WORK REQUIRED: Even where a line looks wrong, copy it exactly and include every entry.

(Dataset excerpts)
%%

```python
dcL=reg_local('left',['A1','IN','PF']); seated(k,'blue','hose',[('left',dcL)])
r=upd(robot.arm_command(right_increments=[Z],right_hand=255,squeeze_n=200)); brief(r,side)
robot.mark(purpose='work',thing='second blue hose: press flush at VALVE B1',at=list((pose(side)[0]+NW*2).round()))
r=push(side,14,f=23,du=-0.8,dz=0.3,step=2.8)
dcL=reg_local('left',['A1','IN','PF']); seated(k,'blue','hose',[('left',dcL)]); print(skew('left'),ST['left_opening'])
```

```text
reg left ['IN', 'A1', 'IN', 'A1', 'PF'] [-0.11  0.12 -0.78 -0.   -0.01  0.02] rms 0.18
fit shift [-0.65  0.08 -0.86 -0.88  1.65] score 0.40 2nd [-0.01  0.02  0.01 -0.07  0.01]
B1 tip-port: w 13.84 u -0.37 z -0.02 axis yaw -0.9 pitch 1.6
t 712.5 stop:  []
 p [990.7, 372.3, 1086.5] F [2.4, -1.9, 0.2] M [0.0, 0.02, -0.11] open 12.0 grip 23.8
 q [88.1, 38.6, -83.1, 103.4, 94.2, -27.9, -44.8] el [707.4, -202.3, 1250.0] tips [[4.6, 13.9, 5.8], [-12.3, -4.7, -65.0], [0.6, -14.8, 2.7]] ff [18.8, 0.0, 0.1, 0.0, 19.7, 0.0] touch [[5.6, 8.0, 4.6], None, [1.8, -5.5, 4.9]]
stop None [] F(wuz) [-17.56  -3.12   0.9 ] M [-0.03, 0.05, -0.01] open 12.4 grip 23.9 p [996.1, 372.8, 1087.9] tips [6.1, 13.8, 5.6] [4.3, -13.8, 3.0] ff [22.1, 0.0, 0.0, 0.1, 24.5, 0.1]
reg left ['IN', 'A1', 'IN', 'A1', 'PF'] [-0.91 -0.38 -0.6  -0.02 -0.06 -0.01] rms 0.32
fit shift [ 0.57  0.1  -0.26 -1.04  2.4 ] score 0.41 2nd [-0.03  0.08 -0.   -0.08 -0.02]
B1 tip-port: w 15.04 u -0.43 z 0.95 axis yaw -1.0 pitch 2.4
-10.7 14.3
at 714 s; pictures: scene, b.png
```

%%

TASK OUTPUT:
```python
dcL=reg_local('left',['A1','IN','PF']); seated(k,'blue','hose',[('left',dcL)])
r=upd(robot.arm_command(right_increments=[Z],right_hand=255,squeeze_n=200)); brief(r,side)
robot.mark(purpose='work',thing='second blue hose: press flush at VALVE B1',at=list((pose(side)[0]+NW*2).round()))
r=push(side,14,f=23,du=-0.8,dz=0.3,step=2.8)
dcL=reg_local('left',['A1','IN','PF']); seated(k,'blue','hose',[('left',dcL)]); print(skew('left'),ST['left_opening'])
```

```text
reg left ['IN', 'A1', 'IN', 'A1', 'PF'] [-0.11  0.12 -0.78 -0.   -0.01  0.02] rms 0.18
fit shift [-0.65  0.08 -0.86 -0.88  1.65] score 0.40 2nd [-0.01  0.02  0.01 -0.07  0.01]
B1 tip-port: w 13.84 u -0.37 z -0.02 axis yaw -0.9 pitch 1.6
t 712.5 stop:  []
 p [990.7, 372.3, 1086.5] F [2.4, -1.9, 0.2] M [0.0, 0.02, -0.11] open 12.0 grip 23.8
 q [88.1, 38.6, -83.1, 103.4, 94.2, -27.9, -44.8] el [707.4, -202.3, 1250.0] tips [[4.6, 13.9, 5.8], [-12.3, -4.7, -65.0], [0.6, -14.8, 2.7]] ff [18.8, 0.0, 0.1, 0.0, 19.7, 0.0] touch [[5.6, 8.0, 4.6], None, [1.8, -5.5, 4.9]]
stop None [] F(wuz) [-17.56  -3.12   0.9 ] M [-0.03, 0.05, -0.01] open 12.4 grip 23.9 p [996.1, 372.8, 1087.9] tips [6.1, 13.8, 5.6] [4.3, -13.8, 3.0] ff [22.1, 0.0, 0.0, 0.1, 24.5, 0.1]
reg left ['IN', 'A1', 'IN', 'A1', 'PF'] [-0.91 -0.38 -0.6  -0.02 -0.06 -0.01] rms 0.32
fit shift [ 0.57  0.1  -0.26 -1.04  2.4 ] score 0.41 2nd [-0.03  0.08 -0.   -0.08 -0.02]
B1 tip-port: w 15.04 u -0.43 z 0.95 axis yaw -1.0 pitch 2.4
-10.7 14.3
at 714 s; pictures: scene, b.png
```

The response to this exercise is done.